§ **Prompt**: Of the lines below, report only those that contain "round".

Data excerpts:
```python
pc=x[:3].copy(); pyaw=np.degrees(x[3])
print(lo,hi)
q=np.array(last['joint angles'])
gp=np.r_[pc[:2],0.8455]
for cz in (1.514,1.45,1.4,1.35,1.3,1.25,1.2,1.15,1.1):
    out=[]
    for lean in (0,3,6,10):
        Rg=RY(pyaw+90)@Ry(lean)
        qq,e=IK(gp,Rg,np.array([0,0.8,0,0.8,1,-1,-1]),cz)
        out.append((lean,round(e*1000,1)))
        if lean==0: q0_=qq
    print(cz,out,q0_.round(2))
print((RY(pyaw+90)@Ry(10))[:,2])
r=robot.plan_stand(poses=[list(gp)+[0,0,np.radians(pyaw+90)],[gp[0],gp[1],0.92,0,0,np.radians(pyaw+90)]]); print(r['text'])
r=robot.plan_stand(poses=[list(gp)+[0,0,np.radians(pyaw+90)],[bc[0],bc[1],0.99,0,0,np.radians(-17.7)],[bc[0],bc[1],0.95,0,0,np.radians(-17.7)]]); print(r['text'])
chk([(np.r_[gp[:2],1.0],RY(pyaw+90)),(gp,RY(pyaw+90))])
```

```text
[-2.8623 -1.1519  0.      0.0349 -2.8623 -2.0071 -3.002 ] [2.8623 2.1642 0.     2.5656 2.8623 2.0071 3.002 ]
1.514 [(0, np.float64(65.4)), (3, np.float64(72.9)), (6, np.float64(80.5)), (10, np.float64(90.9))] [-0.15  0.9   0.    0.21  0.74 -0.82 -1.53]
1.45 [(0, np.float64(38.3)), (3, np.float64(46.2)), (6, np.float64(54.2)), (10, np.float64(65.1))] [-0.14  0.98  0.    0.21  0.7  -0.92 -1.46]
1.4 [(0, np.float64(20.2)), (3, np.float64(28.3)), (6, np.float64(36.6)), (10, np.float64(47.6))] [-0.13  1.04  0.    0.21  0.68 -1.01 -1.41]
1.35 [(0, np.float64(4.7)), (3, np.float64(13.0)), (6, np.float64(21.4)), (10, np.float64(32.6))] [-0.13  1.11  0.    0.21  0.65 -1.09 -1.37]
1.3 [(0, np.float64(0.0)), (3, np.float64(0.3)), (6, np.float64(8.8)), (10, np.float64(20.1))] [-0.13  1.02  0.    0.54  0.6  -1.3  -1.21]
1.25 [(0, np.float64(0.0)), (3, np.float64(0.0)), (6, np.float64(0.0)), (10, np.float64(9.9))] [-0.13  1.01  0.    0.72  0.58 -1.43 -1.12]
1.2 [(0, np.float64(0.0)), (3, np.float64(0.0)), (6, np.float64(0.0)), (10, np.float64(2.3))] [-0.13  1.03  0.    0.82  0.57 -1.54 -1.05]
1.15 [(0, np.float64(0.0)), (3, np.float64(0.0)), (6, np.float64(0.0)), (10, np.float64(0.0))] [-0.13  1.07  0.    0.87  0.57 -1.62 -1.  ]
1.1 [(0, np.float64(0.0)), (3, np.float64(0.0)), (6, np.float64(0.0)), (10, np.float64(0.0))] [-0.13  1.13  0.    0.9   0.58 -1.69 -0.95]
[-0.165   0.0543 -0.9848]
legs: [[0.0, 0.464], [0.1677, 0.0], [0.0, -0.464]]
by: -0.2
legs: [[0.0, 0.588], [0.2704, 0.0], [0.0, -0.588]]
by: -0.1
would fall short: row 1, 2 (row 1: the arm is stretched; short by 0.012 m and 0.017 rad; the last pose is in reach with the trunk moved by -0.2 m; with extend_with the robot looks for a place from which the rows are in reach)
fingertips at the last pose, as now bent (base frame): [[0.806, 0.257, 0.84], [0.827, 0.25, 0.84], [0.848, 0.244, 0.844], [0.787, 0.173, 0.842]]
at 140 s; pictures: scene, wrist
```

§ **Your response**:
        out.append((lean,round(e*1000,1)))
    print(cz,out,q0_.round(2))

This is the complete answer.